The scheme of the mixing device (a) and the solution area of the model: side view for two gases (b), top view for two gases (c), side view for three gases (d), top view for three gases (e).

A device model was developed in the OpenFOAM environment [16] to calculate the characteristics of the device that ensure homogeneous mixing. Figures 2b-d shows the simulation area of one mixing tube with 6 holes.

During a parametric study, the dependence of mixing homogeneity (the maximum value of the concentration gradient) on the parameters of the device, the diameter and number of mixing holes, the angle of inclination of the axes of the holes, and the length of the mixing tube was studied. Their optimal values for specific conditions are determined.

The required degree of biogas purification was determined to obtain the optimal composition of synthesis gas for methanol production. The dependence of the composition of biogas was studied to minimize production costs in the range of O₂/CH₄ ratio from 0.52 to 0.64 and methane concentrations from 60 to 100 vol.%. The calculations were performed at a steam:gas ratio of 1.0. The two-component composition of biogas was considered, namely CH₄ and CO₂ . The process pressure is 12 bar, and the reactor inlet temperature is 500 °C.

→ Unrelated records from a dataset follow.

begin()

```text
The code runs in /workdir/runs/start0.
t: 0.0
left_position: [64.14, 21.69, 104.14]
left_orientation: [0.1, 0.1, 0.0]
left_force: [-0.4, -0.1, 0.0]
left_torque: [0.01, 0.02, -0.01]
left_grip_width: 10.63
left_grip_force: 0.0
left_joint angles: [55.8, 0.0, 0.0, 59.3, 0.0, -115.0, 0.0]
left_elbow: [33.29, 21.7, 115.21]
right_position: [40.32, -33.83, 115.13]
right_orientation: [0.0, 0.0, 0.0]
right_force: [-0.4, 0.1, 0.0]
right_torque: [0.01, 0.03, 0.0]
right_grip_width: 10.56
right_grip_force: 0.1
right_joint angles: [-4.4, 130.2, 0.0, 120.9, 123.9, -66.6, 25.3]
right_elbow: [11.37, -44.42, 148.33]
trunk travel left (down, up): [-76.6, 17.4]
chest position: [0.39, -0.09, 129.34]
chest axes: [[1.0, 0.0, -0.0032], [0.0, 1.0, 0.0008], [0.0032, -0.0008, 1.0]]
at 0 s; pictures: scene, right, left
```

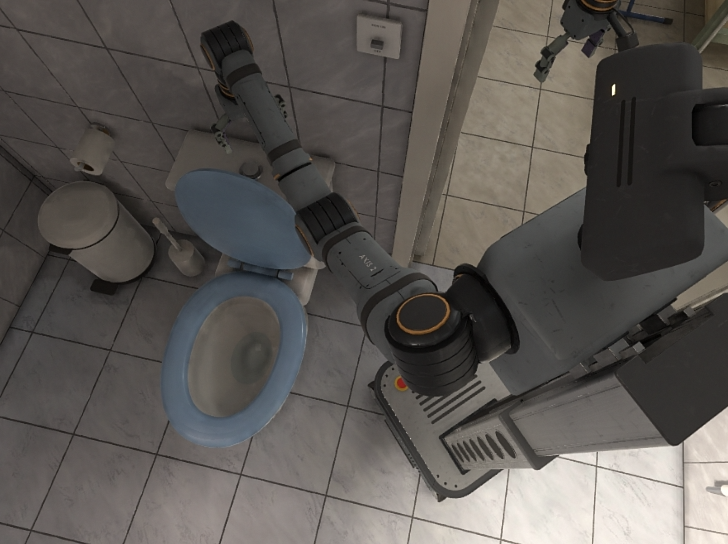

Figure 3a shows the dependence of the ratio of H₂ and CO on the degree of biogas purification. The most acceptable values for methanol synthesis lie in the range of 2.2-2.4, which corresponds to the CO₂ content in biogas of 5-18 vol.% The synthesis gas rate dependence on the degree of purification of biogas is shown in Fig. 3b. According to the above dependence, the purification of biogas from carbon dioxide leads to a decrease in the yield of synthesis gas per unit volume of biogas. This characteristic, together with the H₂/CO ratio, is the main indicator of the predicted productivity of a methanol plant using such synthesis gas. Graphs in Fig. 3a and 3b are given for steam/gas = 1 and O₂/CH₄ = 0.64.

Fig. 3

Dependences of the H₂/CO ratio on the CH₄ content in biogas (a), the synthesis gas flow rate on the CH₄ content in biogas (b), the residual methane content and the H₂/CO ratio on the oxygen content at different concentrations of CO₂ in biogas (c).

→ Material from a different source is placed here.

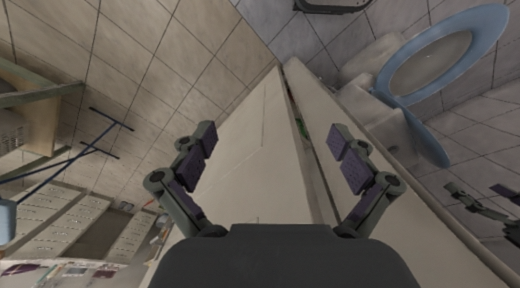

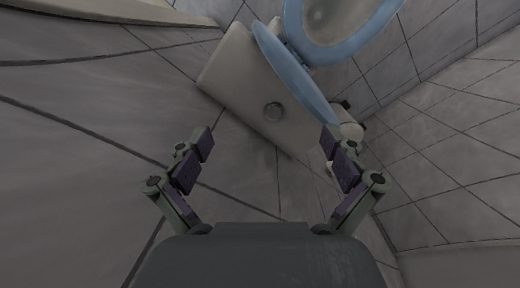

The calculations show an increase in the H₂/CO criterion with a decrease in O₂/CH₄ , which can produce an acceptable composition at a lower degree of purification. However, this simultaneously leads to an increase in the concentration of unreacted methane, which results in losses and a decrease in the productivity of the methanol synthesis cycle. Therefore, the working area is 0.6-0.64 for the O₂/CH₄ ratio with a residual CH₄ of no more than 0.5 vol.% (Fig. 3c).

The conversion degree distribution along the reaction zone was obtained. According to these data and considering the predicted mileage of the catalyst and the decrease in its activity during operation, the real amount of the catalyst was estimated as 0.2 m³ at a space velocity of 9850 h^–1.

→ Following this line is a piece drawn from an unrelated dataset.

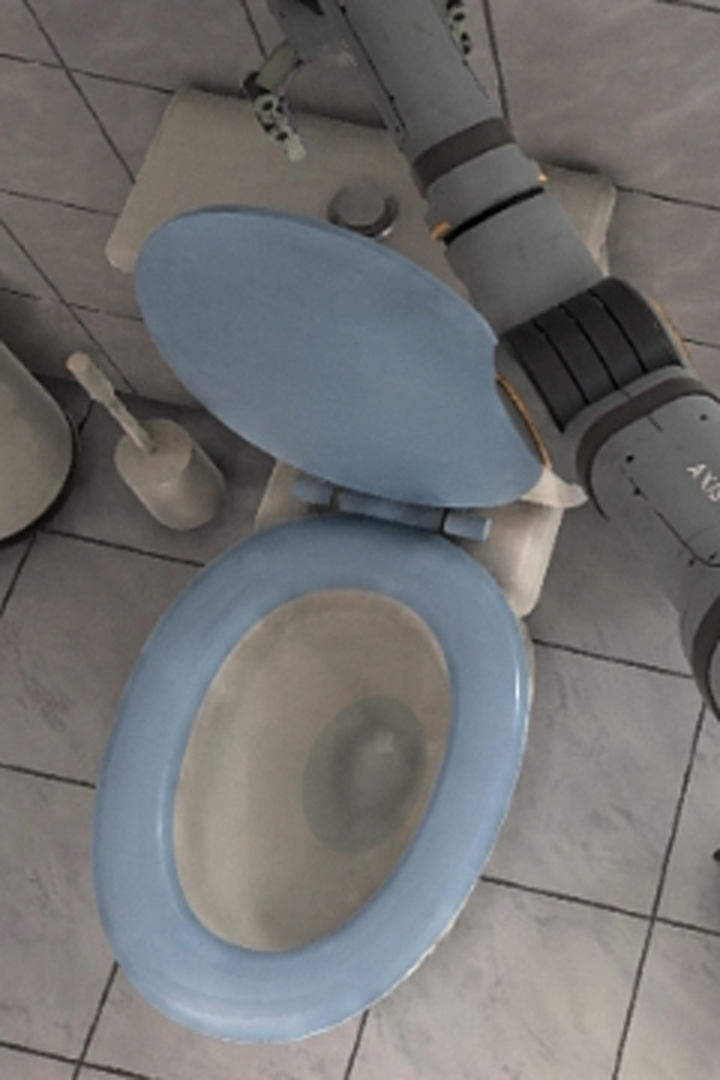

During a series of calculations, the dependence of mixing homogeneity (the maximum value of the concentration gradient) on the parameters of the device was studied. Optimal values of diameter and number of mixing holes, the angle of inclination of the axes of the holes, and the length of the mixing tube were determined for specific technological conditions of the reactor operation. The results are as follows: the minimum length of the mixing tube is 0.15 m, the number of holes is 5 pcs with a diameter of 2 mm, and the optimal angle of inclination of the hole axis is 15°.

In conclusion, our study not only showed a positive role of CO₂ in biogas for methanol production but also revealed that the optimal concentration of CO₂ in biogas is about 15 vol.%. Moreover, simulations highlighted an important effect of flow homogeneity on the performance of the process indicating the optimal conditions for reacting flow homogeneity. These results open new avenues not only for the design of a compact methanol production unit from biogas but also for biogas utilization in other processes.